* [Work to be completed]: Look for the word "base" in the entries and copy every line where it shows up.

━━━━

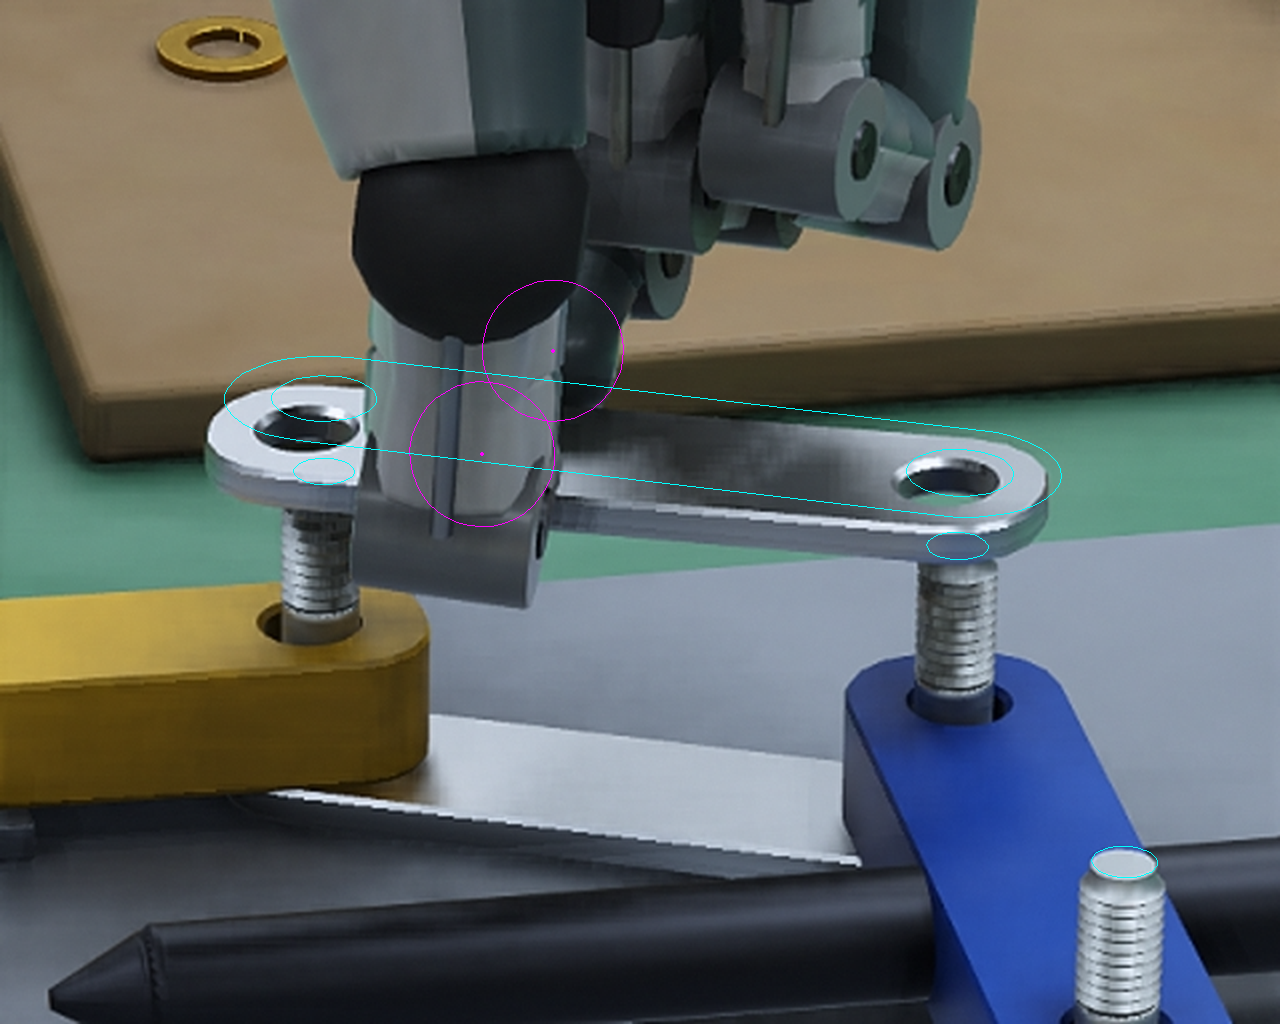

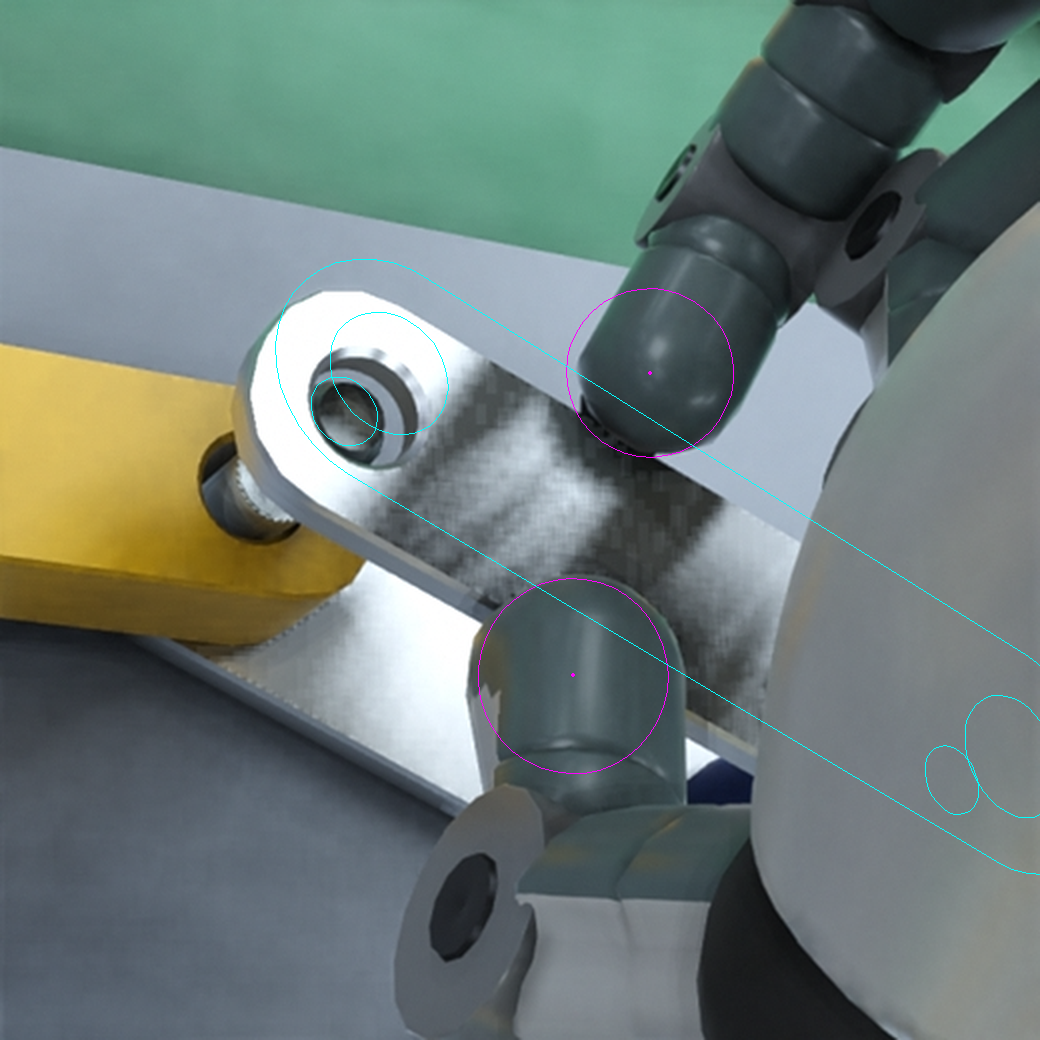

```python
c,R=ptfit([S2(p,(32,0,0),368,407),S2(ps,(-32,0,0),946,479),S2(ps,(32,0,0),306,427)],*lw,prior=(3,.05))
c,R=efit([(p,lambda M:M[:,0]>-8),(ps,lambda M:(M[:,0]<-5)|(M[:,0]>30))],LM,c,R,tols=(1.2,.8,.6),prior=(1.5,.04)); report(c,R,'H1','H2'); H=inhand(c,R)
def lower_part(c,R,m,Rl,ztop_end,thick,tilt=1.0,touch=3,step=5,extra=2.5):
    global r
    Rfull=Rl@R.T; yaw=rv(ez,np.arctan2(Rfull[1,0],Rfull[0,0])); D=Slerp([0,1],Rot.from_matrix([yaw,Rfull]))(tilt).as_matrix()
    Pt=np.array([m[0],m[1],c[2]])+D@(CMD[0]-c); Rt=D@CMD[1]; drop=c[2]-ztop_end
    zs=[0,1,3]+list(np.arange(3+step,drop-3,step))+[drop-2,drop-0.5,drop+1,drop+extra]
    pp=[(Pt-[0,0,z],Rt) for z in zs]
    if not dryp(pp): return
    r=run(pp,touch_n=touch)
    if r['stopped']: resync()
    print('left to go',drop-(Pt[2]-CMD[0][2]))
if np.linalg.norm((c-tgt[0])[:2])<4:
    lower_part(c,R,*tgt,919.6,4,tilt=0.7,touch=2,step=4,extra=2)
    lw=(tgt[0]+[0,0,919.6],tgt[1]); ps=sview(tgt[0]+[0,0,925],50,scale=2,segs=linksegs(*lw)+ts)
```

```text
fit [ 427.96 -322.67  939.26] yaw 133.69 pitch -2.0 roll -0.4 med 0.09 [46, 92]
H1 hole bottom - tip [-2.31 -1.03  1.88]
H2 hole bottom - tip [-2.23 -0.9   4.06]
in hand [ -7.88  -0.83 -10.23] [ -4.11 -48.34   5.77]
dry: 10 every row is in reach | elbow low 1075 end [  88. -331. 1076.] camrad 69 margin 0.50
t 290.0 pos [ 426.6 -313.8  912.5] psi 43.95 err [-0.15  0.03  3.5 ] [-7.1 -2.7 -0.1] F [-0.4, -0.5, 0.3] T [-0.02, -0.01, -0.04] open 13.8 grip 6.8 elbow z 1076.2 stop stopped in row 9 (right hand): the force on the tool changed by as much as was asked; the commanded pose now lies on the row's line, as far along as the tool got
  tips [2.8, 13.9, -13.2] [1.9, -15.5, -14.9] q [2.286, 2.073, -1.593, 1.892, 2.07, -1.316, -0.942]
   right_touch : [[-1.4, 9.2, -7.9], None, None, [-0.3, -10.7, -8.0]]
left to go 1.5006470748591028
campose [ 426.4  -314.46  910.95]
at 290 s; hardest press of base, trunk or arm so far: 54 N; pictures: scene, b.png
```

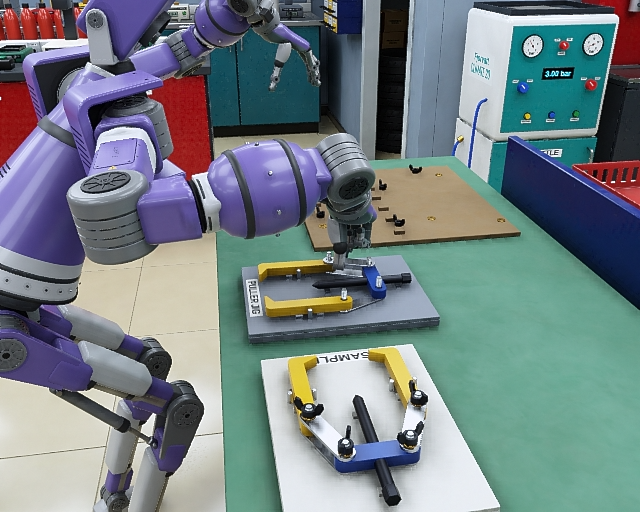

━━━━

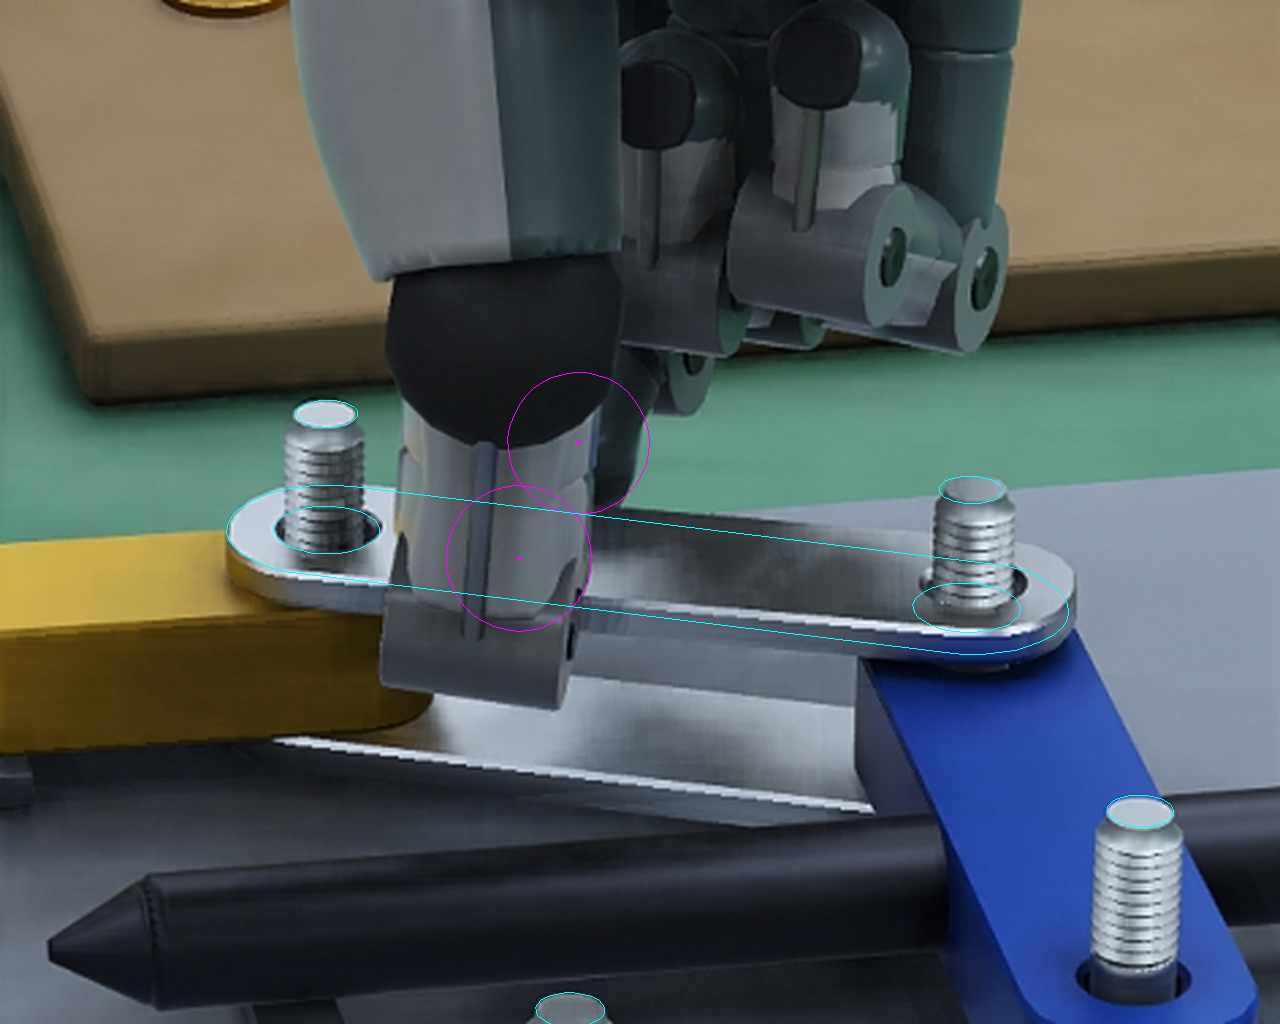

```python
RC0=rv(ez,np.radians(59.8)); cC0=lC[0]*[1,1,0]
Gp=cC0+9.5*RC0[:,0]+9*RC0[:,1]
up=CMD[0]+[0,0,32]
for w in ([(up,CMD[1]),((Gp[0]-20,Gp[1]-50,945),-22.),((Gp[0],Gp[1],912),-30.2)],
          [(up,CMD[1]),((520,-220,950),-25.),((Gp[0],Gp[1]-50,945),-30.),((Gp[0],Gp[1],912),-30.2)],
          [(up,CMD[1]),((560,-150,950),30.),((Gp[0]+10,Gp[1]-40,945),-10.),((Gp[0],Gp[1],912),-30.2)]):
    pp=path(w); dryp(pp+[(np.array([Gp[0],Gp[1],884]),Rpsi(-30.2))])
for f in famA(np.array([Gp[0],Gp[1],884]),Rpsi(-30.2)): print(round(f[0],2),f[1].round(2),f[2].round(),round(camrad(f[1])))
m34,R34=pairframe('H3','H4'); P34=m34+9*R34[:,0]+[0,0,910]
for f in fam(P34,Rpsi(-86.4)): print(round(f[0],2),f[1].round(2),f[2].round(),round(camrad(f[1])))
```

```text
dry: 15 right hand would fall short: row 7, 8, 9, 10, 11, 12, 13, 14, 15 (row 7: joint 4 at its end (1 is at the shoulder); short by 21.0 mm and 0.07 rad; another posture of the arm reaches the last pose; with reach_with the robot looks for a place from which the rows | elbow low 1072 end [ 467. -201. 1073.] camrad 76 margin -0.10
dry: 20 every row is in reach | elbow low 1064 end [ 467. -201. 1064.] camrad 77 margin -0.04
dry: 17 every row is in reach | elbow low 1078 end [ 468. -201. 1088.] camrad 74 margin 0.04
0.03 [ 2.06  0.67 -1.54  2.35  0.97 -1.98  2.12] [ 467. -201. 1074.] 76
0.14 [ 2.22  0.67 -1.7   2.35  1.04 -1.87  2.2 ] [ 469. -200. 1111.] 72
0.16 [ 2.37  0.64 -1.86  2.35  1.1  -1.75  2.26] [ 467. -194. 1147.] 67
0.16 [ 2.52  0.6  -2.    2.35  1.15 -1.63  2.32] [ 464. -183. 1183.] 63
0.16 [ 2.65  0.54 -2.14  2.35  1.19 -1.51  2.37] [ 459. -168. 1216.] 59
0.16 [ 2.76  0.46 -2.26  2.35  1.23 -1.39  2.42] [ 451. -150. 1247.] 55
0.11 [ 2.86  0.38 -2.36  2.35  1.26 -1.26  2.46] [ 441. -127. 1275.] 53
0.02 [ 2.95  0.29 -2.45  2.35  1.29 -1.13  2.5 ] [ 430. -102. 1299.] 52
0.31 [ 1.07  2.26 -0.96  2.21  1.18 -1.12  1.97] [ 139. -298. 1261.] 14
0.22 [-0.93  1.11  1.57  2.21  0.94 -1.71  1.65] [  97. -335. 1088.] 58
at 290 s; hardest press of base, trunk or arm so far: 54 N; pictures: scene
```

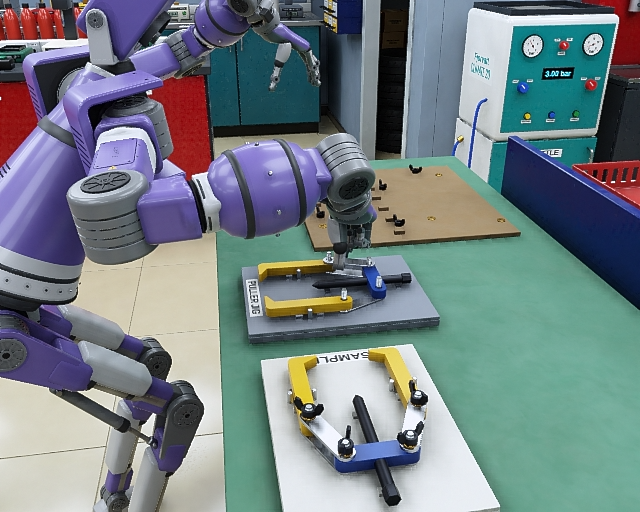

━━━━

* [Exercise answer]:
at 290 s; hardest press of base, trunk or arm so far: 54 N; pictures: scene, b.png
at 290 s; hardest press of base, trunk or arm so far: 54 N; pictures: scene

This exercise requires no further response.